In normal times, I would have seamlessly slipped back into rural existence, picking up rhythms and routines exactly as I had left them six months before. I would not have given the slightest thought to the world I had just left behind, the reality of which faded away the closer we got to our alternate home. This year though, in a Covid-transformed universe with no work and no routine to resume, I was in reflection mode.

The national responses to the pandemic in Italy versus the United States were in stark contrast. Starting in early March, Italy, a federation of twenty regions, went into a severe lockdown for almost three months. Apart from authorized workers, all Italians were obliged to stay home and not venture more than two hundred twenty yards from their residences except to buy groceries. Heavy fines were imposed for violations. Such draconian measures paid off with the rapid flattening of the contagion curve, the orderly reopening of the economy, and the return to normal life, which began in May. In America, the absence of a national policy at the federal level obliged the individual states, many with opposing attitudes to the virus, to respond separately with mixed and chaotic results.
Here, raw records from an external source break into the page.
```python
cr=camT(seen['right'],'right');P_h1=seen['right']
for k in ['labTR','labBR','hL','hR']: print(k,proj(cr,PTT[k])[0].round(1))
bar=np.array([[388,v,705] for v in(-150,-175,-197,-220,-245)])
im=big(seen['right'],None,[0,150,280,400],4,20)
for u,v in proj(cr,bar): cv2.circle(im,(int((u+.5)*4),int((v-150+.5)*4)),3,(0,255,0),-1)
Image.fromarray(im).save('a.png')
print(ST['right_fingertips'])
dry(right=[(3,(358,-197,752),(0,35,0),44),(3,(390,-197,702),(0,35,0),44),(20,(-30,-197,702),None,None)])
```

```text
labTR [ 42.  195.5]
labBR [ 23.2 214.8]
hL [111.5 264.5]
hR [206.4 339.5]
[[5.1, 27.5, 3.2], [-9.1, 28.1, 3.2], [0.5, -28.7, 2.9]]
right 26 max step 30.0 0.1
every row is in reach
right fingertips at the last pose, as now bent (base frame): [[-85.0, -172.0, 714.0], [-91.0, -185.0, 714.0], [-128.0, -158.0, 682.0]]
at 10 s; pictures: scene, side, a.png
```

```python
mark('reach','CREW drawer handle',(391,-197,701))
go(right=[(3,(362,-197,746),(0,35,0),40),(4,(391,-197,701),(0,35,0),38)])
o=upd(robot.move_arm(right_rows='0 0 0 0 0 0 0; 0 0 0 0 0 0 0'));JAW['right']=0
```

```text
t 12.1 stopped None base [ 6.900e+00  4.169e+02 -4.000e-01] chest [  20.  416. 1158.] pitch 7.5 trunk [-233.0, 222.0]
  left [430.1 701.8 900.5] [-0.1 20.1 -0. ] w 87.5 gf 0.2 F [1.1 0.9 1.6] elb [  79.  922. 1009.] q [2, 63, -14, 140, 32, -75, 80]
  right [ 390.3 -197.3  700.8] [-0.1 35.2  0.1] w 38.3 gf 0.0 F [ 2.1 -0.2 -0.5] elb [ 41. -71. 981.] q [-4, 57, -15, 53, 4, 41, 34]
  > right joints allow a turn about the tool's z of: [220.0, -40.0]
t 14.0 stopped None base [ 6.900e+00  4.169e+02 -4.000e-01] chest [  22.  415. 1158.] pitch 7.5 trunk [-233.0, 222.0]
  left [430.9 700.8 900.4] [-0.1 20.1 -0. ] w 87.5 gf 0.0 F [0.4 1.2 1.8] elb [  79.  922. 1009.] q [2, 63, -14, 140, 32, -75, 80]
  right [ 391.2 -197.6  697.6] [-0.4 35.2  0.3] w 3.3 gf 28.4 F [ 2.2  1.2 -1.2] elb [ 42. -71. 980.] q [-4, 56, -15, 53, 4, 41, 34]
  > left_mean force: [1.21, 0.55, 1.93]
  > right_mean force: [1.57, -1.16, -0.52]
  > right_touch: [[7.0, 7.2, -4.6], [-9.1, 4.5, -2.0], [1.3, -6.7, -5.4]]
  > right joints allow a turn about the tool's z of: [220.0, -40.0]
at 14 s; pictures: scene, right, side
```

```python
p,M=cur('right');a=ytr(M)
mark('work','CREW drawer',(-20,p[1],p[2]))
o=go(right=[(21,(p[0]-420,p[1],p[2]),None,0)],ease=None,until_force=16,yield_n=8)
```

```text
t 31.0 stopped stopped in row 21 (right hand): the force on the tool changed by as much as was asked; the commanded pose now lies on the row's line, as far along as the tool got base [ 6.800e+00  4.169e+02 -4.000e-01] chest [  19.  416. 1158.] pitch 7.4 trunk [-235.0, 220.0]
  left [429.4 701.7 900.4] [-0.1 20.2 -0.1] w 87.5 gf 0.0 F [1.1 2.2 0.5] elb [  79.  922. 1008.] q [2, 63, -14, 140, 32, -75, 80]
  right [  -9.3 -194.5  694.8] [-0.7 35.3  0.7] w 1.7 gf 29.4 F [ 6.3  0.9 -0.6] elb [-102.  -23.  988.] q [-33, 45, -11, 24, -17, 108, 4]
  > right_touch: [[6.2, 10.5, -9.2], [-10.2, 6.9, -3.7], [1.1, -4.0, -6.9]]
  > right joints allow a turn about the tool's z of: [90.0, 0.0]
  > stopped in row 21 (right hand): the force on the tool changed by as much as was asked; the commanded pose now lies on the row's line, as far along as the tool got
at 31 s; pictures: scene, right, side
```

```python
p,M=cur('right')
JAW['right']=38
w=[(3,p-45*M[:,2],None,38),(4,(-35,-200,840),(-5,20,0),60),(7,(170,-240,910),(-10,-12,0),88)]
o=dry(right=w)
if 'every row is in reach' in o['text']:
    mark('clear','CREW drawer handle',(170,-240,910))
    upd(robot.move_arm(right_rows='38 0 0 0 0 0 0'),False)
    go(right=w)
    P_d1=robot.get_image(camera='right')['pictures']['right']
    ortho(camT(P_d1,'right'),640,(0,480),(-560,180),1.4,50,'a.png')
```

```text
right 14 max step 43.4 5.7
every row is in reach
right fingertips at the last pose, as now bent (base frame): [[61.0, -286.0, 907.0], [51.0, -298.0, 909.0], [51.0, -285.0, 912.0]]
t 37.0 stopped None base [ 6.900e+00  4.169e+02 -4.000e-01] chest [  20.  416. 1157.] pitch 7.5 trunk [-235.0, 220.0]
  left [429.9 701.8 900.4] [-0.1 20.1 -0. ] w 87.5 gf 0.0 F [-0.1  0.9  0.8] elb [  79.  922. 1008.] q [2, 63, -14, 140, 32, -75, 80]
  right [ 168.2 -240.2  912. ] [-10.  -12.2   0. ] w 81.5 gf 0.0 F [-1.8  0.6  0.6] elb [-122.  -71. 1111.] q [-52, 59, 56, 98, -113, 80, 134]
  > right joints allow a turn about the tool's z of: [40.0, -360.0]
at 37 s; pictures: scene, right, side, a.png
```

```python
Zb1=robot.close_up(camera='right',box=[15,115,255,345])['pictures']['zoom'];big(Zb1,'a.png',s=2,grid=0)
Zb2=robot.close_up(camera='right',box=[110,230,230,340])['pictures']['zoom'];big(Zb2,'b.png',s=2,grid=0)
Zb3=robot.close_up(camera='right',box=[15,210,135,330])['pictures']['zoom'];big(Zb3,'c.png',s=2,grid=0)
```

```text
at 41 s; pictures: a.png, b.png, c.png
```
I felt really good to be a New Yorker in that moment, but I suffered for my country as a whole. I found myself thinking a lot about the differences between American and Italian cultures. I became a more sensitive observer of the world around me, anxious for examples to illustrate the divergent approaches to life’s events and challenges.

M. Insalaco, “New Vineyard from the Pieve di Piana,” oil on canvas, 18 cm x 19 cm, 2020. Students painting during a class in Murlo, Tuscany.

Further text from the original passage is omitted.